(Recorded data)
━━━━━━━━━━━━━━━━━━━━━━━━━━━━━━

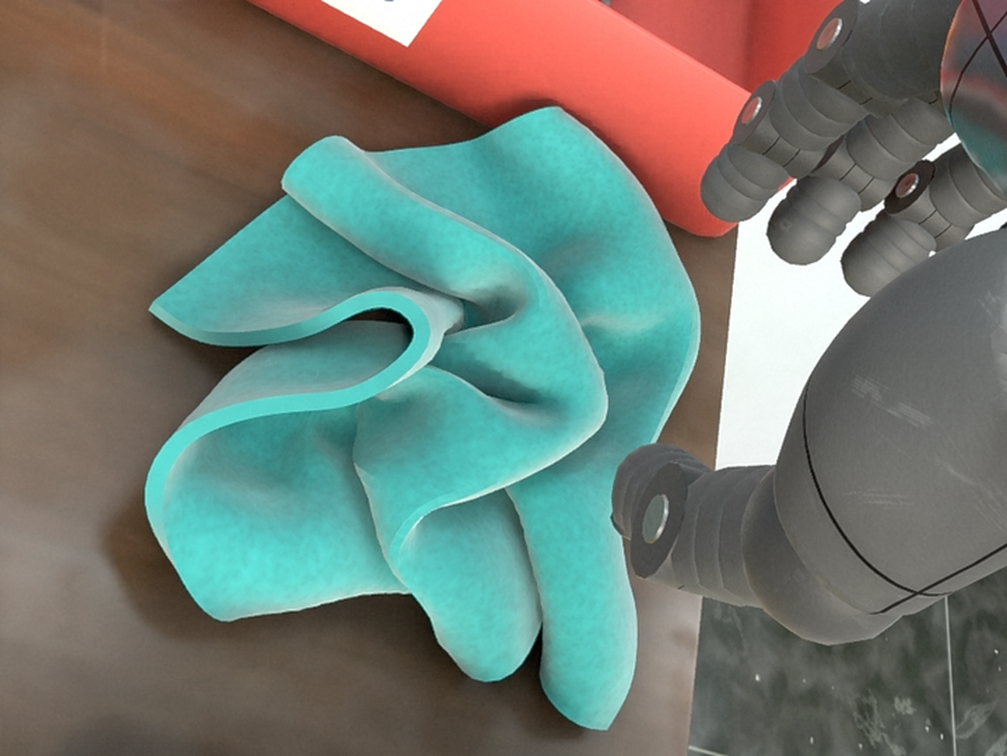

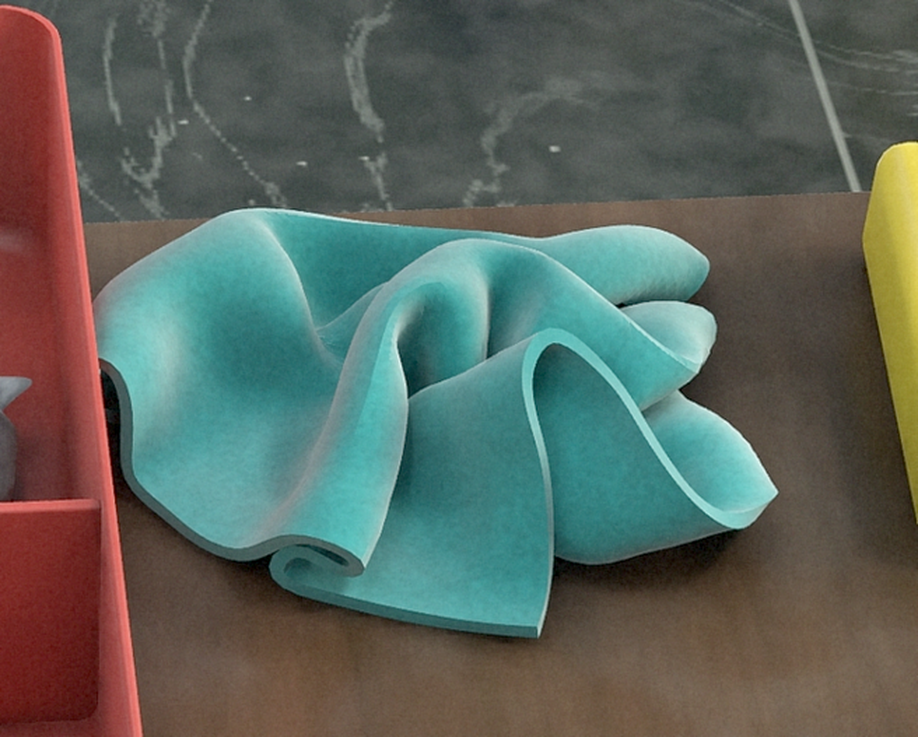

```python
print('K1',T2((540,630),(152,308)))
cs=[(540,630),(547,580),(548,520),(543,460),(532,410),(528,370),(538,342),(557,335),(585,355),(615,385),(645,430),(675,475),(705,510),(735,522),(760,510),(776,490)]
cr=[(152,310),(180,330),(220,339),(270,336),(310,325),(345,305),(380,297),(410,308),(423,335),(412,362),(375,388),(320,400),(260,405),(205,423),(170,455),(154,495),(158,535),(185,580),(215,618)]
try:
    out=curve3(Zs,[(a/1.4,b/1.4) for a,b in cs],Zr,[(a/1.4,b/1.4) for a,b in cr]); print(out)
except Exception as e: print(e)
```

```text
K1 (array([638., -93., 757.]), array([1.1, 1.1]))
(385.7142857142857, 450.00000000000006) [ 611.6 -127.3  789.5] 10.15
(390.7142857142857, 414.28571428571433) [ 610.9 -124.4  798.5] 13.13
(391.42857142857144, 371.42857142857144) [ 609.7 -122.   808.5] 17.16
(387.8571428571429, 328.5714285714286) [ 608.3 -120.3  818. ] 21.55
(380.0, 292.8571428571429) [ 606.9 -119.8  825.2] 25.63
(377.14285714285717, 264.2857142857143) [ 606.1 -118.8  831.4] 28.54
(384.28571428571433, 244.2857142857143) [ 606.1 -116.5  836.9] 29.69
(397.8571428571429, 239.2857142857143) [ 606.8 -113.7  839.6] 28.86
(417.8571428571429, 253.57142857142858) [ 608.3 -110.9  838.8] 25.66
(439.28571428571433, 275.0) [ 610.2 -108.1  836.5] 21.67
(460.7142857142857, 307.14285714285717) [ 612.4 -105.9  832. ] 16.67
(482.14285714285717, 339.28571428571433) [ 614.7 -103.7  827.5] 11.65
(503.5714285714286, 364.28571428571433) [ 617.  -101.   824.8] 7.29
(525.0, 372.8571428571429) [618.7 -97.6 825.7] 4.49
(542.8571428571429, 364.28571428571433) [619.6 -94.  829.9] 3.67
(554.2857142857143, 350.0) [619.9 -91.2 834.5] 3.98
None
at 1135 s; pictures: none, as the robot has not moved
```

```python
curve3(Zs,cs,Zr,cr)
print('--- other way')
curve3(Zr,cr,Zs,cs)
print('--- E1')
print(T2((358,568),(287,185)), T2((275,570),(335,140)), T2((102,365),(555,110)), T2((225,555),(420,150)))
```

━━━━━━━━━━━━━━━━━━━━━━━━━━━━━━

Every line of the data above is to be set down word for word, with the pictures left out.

```python
print('K1',T2((540,630),(152,308)))
cs=[(540,630),(547,580),(548,520),(543,460),(532,410),(528,370),(538,342),(557,335),(585,355),(615,385),(645,430),(675,475),(705,510),(735,522),(760,510),(776,490)]
cr=[(152,310),(180,330),(220,339),(270,336),(310,325),(345,305),(380,297),(410,308),(423,335),(412,362),(375,388),(320,400),(260,405),(205,423),(170,455),(154,495),(158,535),(185,580),(215,618)]
try:
    out=curve3(Zs,[(a/1.4,b/1.4) for a,b in cs],Zr,[(a/1.4,b/1.4) for a,b in cr]); print(out)
except Exception as e: print(e)
```

```text
K1 (array([638., -93., 757.]), array([1.1, 1.1]))
(385.7142857142857, 450.00000000000006) [ 611.6 -127.3  789.5] 10.15
(390.7142857142857, 414.28571428571433) [ 610.9 -124.4  798.5] 13.13
(391.42857142857144, 371.42857142857144) [ 609.7 -122.   808.5] 17.16
(387.8571428571429, 328.5714285714286) [ 608.3 -120.3  818. ] 21.55
(380.0, 292.8571428571429) [ 606.9 -119.8  825.2] 25.63
(377.14285714285717, 264.2857142857143) [ 606.1 -118.8  831.4] 28.54
(384.28571428571433, 244.2857142857143) [ 606.1 -116.5  836.9] 29.69
(397.8571428571429, 239.2857142857143) [ 606.8 -113.7  839.6] 28.86
(417.8571428571429, 253.57142857142858) [ 608.3 -110.9  838.8] 25.66
(439.28571428571433, 275.0) [ 610.2 -108.1  836.5] 21.67
(460.7142857142857, 307.14285714285717) [ 612.4 -105.9  832. ] 16.67
(482.14285714285717, 339.28571428571433) [ 614.7 -103.7  827.5] 11.65
(503.5714285714286, 364.28571428571433) [ 617.  -101.   824.8] 7.29
(525.0, 372.8571428571429) [618.7 -97.6 825.7] 4.49
(542.8571428571429, 364.28571428571433) [619.6 -94.  829.9] 3.67
(554.2857142857143, 350.0) [619.9 -91.2 834.5] 3.98
None
at 1135 s; pictures: none, as the robot has not moved
```

```python
curve3(Zs,cs,Zr,cr)
print('--- other way')
curve3(Zr,cr,Zs,cs)
print('--- E1')
print(T2((358,568),(287,185)), T2((275,570),(335,140)), T2((102,365),(555,110)), T2((225,555),(420,150)))
```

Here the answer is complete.